GDPR and POPIA: Data destruction

November 14, 2018
Written by Gericke Potgieter

Gericke is responsible for marketing systems management and data analytics at EPI-USE Labs. He is a qualified ISO 27001 Lead Implementer and has an MA in Socio-informatics (Decision Making Theory). He has spent most of his career in IT, strategy consulting and software development.

Missed the previous articles?  Read them here: Article 1 | Article 2 | Article 3 | Article 4 | Article 5 | Article 6 | Article 7

Deleting data is never as simple as pressing a button. In this eighth article on GDPR and POPIA we look at the requirements and complexities of data deletion. Read on:

“All good things come to an end”

For the past few weeks, you’ve been dating someone you met in a coffee shop.  It was only after an incident at the zoo that things became uncomfortable. It turns out that they “made a backup” of your information on their neighbour’s device. You haven’t spoken to them in a while, so maybe it is time to cut them loose.

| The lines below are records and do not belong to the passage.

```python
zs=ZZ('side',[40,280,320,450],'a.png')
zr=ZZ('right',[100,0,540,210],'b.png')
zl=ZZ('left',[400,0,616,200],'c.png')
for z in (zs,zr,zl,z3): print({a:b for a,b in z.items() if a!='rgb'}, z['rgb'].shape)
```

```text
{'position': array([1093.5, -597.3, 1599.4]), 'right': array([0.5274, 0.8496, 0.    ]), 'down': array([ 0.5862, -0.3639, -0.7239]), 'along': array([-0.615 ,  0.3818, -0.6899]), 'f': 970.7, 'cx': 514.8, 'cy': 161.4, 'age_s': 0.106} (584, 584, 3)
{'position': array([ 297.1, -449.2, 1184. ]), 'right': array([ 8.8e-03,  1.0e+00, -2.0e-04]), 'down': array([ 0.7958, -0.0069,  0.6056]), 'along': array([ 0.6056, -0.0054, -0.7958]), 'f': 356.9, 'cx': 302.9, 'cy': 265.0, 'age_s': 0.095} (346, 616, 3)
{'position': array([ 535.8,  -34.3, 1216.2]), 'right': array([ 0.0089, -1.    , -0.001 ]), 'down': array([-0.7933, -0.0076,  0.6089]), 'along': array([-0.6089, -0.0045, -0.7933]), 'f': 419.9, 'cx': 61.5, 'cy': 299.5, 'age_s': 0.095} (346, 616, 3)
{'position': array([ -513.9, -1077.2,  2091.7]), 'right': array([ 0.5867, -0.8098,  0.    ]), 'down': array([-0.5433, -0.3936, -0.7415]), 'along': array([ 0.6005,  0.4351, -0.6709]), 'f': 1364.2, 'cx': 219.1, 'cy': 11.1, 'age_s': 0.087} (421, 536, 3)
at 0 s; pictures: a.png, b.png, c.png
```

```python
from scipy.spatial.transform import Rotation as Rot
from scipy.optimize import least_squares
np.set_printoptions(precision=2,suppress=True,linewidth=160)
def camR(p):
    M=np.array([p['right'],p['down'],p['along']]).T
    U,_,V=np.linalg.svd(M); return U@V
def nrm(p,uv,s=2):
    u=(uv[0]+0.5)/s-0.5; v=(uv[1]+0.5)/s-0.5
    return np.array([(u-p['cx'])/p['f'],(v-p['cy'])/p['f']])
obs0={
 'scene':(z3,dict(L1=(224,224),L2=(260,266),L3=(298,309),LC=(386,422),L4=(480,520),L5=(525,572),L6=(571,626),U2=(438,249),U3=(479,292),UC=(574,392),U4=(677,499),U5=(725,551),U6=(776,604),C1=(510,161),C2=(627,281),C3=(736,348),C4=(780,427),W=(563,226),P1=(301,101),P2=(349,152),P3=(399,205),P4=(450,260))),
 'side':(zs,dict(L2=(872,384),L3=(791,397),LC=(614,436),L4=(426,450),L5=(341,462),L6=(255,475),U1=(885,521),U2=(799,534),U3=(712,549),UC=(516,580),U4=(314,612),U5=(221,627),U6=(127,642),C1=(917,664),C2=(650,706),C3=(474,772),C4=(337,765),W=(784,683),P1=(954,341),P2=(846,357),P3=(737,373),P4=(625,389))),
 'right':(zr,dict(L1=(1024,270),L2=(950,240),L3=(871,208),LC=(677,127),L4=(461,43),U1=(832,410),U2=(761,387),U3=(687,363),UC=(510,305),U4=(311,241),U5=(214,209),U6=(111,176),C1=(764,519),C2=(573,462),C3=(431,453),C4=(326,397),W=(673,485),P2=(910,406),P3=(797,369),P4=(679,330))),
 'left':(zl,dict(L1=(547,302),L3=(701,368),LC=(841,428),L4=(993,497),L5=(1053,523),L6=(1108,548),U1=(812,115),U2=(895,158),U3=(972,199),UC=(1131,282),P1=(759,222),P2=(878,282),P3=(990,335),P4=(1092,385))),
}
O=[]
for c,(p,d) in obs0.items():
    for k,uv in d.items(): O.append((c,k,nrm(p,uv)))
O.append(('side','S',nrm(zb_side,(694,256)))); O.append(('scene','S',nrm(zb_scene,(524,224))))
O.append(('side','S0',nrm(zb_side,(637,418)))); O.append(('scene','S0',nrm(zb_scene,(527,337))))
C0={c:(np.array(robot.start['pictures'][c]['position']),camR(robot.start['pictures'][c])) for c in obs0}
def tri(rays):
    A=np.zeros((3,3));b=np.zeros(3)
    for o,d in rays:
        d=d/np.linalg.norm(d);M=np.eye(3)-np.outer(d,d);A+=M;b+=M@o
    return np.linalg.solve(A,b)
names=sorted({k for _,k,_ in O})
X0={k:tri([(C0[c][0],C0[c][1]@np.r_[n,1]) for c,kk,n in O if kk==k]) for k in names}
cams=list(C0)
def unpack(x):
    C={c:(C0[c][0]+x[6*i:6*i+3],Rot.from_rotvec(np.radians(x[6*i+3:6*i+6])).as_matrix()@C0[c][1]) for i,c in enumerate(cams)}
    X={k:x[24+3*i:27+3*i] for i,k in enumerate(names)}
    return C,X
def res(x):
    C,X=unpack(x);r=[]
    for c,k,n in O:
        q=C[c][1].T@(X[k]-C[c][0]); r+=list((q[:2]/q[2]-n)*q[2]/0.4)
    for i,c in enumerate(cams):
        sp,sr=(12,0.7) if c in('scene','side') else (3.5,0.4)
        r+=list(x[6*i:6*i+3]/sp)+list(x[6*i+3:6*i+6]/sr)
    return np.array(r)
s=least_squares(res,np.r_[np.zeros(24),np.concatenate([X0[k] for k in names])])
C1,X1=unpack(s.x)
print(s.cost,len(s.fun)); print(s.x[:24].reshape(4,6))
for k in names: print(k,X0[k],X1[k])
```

“Hey you, thanks for the good times, but it is time to part ways.  Also, please remove my information from your mobile, as well as from your neighbour’s device.  I’ve been getting strange calls.”

And with a single tap of a button, this awkward chapter comes to an end. You hope.

The days are over where lists of names with contact details can be bought and sold, kept ad infinitum on a server somewhere or used for a wide range of purposes without consent.  Data destruction is now a legal requirement whether it is requested by a person or not.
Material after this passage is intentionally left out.